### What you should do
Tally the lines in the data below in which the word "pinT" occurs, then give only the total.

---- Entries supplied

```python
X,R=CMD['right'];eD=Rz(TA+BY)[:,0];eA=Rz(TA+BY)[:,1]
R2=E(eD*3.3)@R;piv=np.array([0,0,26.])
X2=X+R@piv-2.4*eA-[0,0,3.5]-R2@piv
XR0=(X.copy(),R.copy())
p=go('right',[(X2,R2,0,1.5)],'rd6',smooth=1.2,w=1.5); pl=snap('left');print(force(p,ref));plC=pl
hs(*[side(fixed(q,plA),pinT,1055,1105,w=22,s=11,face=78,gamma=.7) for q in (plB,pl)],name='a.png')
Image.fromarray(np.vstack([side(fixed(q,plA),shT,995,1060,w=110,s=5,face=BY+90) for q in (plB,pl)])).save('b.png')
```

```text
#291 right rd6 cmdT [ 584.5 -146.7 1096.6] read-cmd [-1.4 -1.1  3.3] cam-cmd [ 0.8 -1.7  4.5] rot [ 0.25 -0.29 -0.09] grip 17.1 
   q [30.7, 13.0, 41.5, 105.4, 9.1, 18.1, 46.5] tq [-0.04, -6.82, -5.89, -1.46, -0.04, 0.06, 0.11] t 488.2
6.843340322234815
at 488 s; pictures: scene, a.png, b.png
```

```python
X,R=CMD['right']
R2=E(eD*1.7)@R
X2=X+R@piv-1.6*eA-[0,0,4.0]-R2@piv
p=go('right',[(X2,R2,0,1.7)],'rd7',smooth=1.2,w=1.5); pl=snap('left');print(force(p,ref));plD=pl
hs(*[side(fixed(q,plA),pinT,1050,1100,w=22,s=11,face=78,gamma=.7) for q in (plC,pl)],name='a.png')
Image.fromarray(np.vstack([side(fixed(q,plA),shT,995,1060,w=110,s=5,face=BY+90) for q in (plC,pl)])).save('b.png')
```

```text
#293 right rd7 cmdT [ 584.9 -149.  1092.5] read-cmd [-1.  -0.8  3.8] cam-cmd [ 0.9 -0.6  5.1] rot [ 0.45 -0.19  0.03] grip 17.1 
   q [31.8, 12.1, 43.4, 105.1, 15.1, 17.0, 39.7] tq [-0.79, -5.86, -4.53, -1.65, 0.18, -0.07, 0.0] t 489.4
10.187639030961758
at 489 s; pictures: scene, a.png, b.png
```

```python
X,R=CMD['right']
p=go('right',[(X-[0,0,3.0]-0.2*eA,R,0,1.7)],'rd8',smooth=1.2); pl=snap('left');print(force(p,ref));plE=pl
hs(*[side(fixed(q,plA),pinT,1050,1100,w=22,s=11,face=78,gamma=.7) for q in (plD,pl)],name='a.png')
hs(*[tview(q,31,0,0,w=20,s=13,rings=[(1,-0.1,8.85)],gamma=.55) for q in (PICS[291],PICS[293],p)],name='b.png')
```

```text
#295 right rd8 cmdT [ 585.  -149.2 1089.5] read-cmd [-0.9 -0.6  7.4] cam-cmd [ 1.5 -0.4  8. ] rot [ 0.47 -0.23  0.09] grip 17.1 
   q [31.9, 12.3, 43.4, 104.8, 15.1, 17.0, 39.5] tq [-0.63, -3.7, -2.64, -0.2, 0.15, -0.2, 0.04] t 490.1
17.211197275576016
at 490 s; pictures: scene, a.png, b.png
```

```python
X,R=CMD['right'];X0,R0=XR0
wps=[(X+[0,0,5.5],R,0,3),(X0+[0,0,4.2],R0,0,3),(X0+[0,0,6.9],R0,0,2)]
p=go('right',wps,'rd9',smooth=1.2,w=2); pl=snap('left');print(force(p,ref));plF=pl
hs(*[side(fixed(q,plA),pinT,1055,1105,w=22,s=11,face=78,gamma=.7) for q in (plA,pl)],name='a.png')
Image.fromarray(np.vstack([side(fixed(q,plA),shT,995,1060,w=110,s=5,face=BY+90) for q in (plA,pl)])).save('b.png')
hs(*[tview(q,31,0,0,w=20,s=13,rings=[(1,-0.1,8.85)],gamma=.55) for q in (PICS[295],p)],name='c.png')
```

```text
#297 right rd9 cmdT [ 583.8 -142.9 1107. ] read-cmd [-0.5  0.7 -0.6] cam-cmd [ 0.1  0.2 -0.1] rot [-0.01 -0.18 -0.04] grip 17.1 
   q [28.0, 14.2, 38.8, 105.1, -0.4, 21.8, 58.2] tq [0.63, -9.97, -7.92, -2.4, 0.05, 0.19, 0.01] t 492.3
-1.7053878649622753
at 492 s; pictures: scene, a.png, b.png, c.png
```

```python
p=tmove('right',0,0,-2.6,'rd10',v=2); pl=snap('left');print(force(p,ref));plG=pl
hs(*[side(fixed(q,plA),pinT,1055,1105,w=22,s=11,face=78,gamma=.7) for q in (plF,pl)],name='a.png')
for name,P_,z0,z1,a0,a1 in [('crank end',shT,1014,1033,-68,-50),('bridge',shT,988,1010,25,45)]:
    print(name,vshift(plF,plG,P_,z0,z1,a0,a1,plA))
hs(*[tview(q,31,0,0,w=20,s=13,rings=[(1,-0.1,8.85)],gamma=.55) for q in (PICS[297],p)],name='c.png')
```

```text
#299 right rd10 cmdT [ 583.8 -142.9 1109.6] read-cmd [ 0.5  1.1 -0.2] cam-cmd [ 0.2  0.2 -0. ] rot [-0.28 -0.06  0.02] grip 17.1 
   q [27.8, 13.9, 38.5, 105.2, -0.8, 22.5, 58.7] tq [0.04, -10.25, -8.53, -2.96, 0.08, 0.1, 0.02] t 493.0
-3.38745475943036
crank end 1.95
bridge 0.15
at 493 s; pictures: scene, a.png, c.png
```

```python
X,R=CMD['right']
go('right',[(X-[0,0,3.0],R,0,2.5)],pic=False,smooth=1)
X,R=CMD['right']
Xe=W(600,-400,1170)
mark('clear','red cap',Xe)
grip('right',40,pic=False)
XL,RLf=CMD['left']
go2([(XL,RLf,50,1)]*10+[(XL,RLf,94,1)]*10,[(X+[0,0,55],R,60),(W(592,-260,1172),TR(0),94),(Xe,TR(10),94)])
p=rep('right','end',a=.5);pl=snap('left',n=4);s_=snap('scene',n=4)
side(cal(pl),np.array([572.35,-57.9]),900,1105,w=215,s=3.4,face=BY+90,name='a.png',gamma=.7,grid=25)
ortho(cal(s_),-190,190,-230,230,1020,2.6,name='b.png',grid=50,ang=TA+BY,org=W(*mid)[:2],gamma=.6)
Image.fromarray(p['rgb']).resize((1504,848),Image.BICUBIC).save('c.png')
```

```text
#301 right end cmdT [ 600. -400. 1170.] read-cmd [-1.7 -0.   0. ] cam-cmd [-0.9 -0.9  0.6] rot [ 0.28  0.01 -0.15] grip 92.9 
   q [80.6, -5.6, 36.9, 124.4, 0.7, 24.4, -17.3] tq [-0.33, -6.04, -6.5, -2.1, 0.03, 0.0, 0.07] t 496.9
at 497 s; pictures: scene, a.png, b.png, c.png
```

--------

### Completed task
5